Although thermoelectric generators (TEGs) based on organic/inorganic composite films have made great achievements in recent years, rational design of flexible TEGs with tunable in-plane or out-of-plane architecture still remains a great challenge. Herein, flexible films of poly(3,4-ethylenedioxythiophene):poly(styrenesulfonate)/single-walled carbon nanotube (PEDOT:PSS/SWCNT) composite with an optimized power factor of 97 ± 2.4 μW m−1 K−2 are prepared by a facile solution mixing, followed by vacuum filtration and sequential solvents post-treatment. The effects of geometric parameters of thermoelectric (TE) legs on the generator output performance were investigated.

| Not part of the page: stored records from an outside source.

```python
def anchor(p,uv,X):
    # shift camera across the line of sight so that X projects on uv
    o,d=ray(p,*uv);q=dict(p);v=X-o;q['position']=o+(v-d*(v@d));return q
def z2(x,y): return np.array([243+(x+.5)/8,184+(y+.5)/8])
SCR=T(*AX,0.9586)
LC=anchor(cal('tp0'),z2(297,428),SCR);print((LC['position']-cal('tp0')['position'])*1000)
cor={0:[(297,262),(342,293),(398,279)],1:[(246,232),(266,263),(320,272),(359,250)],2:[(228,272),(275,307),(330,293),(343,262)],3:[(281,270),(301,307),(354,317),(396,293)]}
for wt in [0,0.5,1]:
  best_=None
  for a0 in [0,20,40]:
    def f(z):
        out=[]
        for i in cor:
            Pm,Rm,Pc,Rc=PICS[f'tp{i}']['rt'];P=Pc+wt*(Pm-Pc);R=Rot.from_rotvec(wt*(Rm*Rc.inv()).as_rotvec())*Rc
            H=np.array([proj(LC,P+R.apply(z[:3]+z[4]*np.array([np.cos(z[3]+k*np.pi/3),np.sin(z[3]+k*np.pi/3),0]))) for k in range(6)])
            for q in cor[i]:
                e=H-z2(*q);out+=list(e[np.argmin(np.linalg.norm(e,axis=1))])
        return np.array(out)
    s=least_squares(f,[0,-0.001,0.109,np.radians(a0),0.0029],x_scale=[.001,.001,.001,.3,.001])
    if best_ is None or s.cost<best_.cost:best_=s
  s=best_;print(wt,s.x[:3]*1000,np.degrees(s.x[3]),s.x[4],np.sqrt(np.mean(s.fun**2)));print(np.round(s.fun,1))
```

Subsequently, the designed TEG prototypes, assembled in a "back-to-back" pattern with 5 or 10 p-n couples (TEG-5pn or TEG-10pn), can effectively utilize both in-plane and cross-plane temperature gradients. The out-of-plane TEG-10pn exhibits a higher output power density (337.4 μW cm−2 or 0.069 μW cm−2 K−2 at temperature difference of 70 K). Furthermore, the designed TEGs displayed versatile applications, efficiently achieving heat-to-electricity conversion by harvesting both in-plane and cross-plane temperature gradients induced by hot water in a cylindrical beaker, human body, or a hot plate. This work provides a convenient and practical strategy for the development of film-based TEGs, considering device architecture design, packing density and the geometric parameters of the TE legs.